刑部芳則が語る、昭和モダニズムの先駆者・服部良一が作った大戦前後の楽曲

青い山脈 / 藤山一郎、奈良光枝



田家:作詞が西條八十さんで服部さんの作曲ですね。この曲であらためて思われることは?

刑部:この曲を嫌いな人っていないと思うんですよね。服部さんは大阪から京都に仕事で向かっている電車に乗っている途中でリズムが降りてきたみたいなんですね。

田家:じゃんじゃんじゃーん♪のイントロもそうなんですかね。

刑部:ええ。汽車が前に進んでいくような感じですよね。

田家:「東京ブギウギ」が中央線で、これは大阪から京都の東海道線だ(笑)。

刑部:そうなんです。西條八十は当時成城学園に住んでいまして、そこから見える山脈ですから富士山を中心にした山々ですね。これはちょうど昭和22年3月に、我々が受けた教育制度6-3-3-4制が始まって男女共学になるんですよ。東宝映画の『青い山脈』でクライマックスのシーンで原節子だとか池部良が自転車で肩を並べて走ってくるところで流れてくるのでよく使われますけど、戦前には考えられない。戦前は男女別学でしたからね。肩を並べて男女が歩くなんてことも許されなかった時代があったわけです。そういうことを考えると新しい時代が来たんだという。軍国主義が終わって民主主義の日本というような形で戦争を経験した人からすると、こんな時代があれば私たちもこういうような明るい青春時代が暮らせたって思うし、新しい教育制度を受けた人たちからすると、私たちは新生日本の時代が来たんだというような形で、激動の昭和を生きた人たちは必ずこの「青い山脈」を選んだんだと思うんですね。
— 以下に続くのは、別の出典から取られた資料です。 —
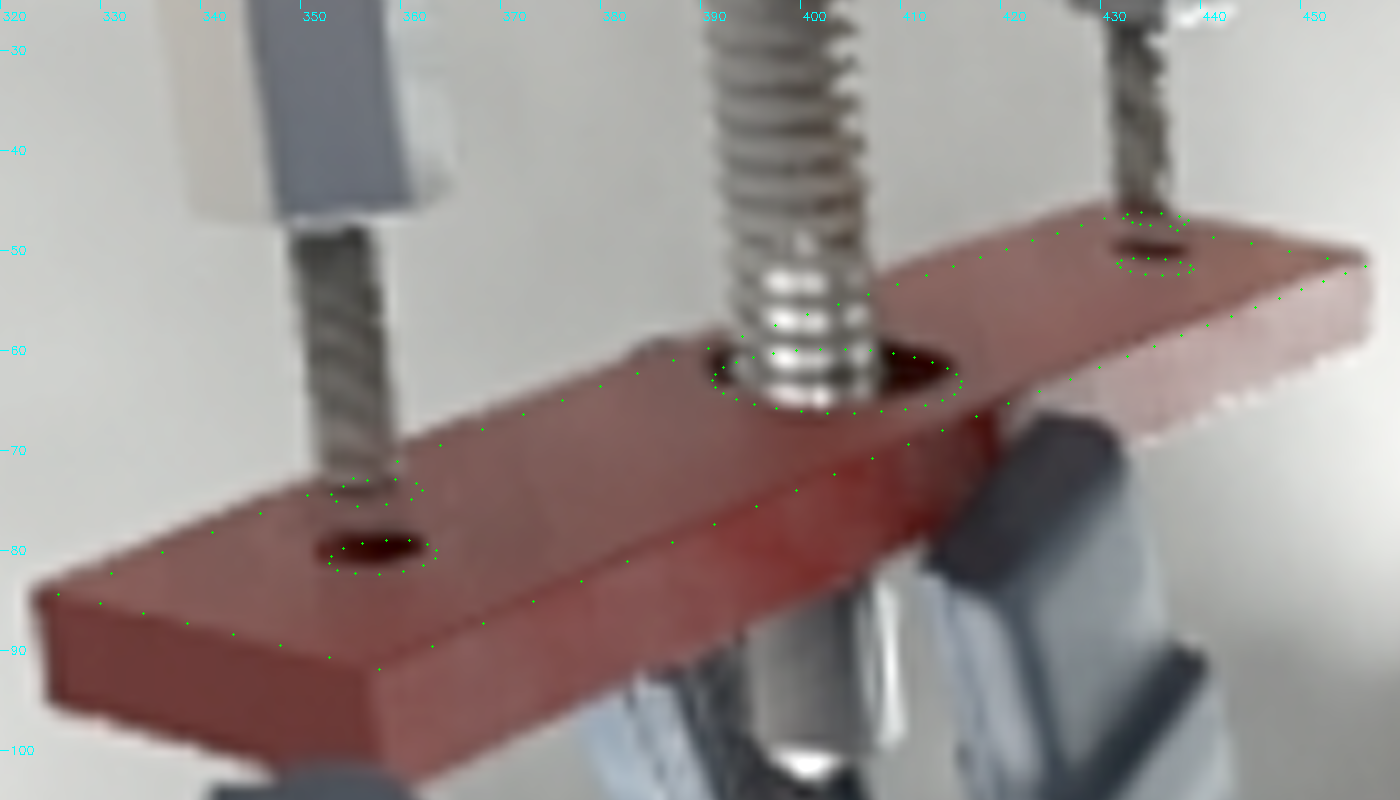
平成元年に私も見てましたけど、NHKが昭和の歌ベスト200曲を投票によって選んだんですけど、堂々の第一になったのがこの「青い山脈」なんですよ。

田家:服部さんの『ぼくの音楽人生』の中にこんな言葉が載っていて、古賀政男さんが僕が作曲している間は日本はよくならない。良ちゃんの時代になって明るい歌が流行れば、世界の日本になるとおっしゃったというのがありましたね。
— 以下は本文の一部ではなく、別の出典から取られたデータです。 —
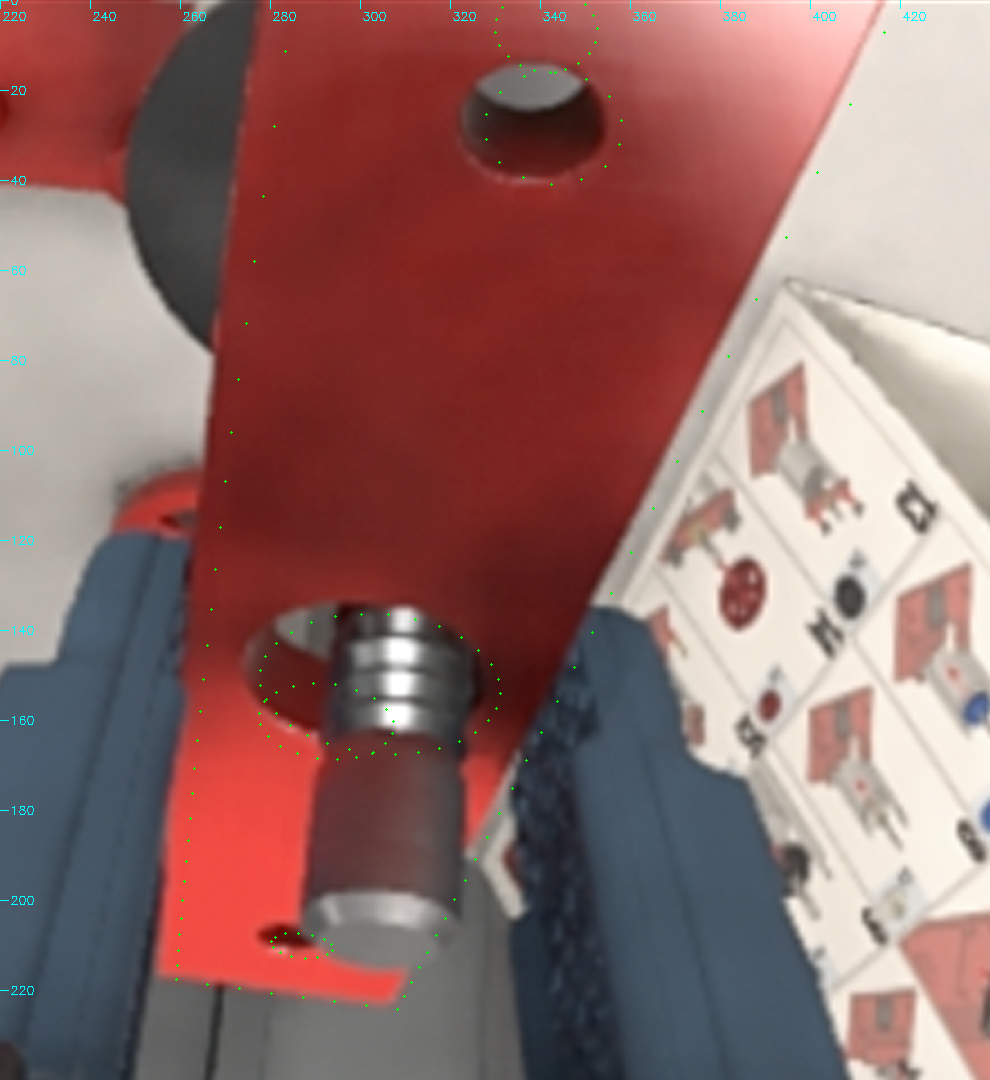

刑部:ええ。古賀さんの歌は日本人の持っている悲しみ、切なさを投影しているとなると、服部さんの曲にはそういう悲しみがないから、そういうのがもてはやされる時代はみんながハッピーなんじゃないかと古賀さんは感じたんでしょうね。

田家:それがハッピーブギに繋がっているというところで、来週も服部良一さんの話をいろいろ伺っていこうと思います。ありがとうございました。

刑部:ありがとうございました!

静かな伝説 / 竹内まりや



流れているのはこの番組の後テーマ、竹内まりやさんの「静かな伝説」です。

今週あらためて思ったことが2つありまして。1つはJ-POPってリズムとハーモニーがついているポップスのことなのかなと。それまでの作曲家の方たちが書いている歌謡曲は大体が単音が並んでいる曲が多かった。そうじゃない、リズムから生まれた曲というのはその時代にも既にあって、そういうのを作っていたのが服部良一さんだった。「山寺の和尚さん」はその典型的な曲だと思ったんですね。ああいうジャズのリズム、ご自分でお書きになっていましたけども、スキャットから曲ができるみたいなことがそれまでの歌謡曲の方たちの中ではあまりいなかったのではないか、これが1つ。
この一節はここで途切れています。